Forumsregeln
Bevor du Fragen stellst, schau bitte hier nach: http://www.satinangora.de/genetik.html

Frage zur Genkopplung

von Zilvervos » 27. Jun 2011 14:06

Frage zur Genkopplung

Hallo zusammen!

Ich habe da eine Frage zum Spaltungsgesetz von Genen. Ich beschäftige mich ein wenig mit Genetik und habe jetzt zum ersten mal in meiner Kaninchenzucht Rückverpaarungen und Geschwisterverpaarungen vorgenommen.

Parentalgeneration war

isabell ( separatorträger) x weißgrannen havanna reinerbig

F1 Generation war

1x schwarz otter, 1 x havanna otter und 2 x wg schwarz

Nun habe ich aus der F 1 Generation den schwarz otter Rammler mit seiner schwester in wg schwarz verpaart.

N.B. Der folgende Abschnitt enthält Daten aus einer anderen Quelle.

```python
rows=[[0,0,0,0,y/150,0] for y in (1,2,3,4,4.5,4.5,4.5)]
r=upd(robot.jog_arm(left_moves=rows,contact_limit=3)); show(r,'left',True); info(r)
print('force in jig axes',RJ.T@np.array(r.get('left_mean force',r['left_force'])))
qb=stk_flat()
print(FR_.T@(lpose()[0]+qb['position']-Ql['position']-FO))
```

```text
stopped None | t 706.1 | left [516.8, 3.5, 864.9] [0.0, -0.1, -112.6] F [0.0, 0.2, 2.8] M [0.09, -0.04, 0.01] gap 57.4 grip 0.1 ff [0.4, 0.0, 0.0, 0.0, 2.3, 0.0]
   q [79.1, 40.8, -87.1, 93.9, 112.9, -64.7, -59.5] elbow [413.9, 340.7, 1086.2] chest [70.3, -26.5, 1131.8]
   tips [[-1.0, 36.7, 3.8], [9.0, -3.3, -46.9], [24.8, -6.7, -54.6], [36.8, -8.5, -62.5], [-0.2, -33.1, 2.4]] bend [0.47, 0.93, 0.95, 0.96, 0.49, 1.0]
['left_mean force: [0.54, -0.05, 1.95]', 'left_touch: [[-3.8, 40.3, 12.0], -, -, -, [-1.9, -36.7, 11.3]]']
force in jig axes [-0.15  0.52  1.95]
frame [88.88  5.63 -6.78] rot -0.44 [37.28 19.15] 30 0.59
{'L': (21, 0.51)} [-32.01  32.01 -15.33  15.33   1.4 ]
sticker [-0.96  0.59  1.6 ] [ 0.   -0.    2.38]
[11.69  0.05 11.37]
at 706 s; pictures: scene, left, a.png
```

Das Ergebnis ist mir nicht so schlüssig, Es scheinen entweder alle 3 Junge(n) blau und blau wg zu sein oder das selbe in Feh.
Wie kann das möglich sein. Die gene sollten sich doch in einem bestimmten Verhätnis aufspalten? Aber dass alle 3 die selbe Farbe haben ist mir nicht so schlüssig.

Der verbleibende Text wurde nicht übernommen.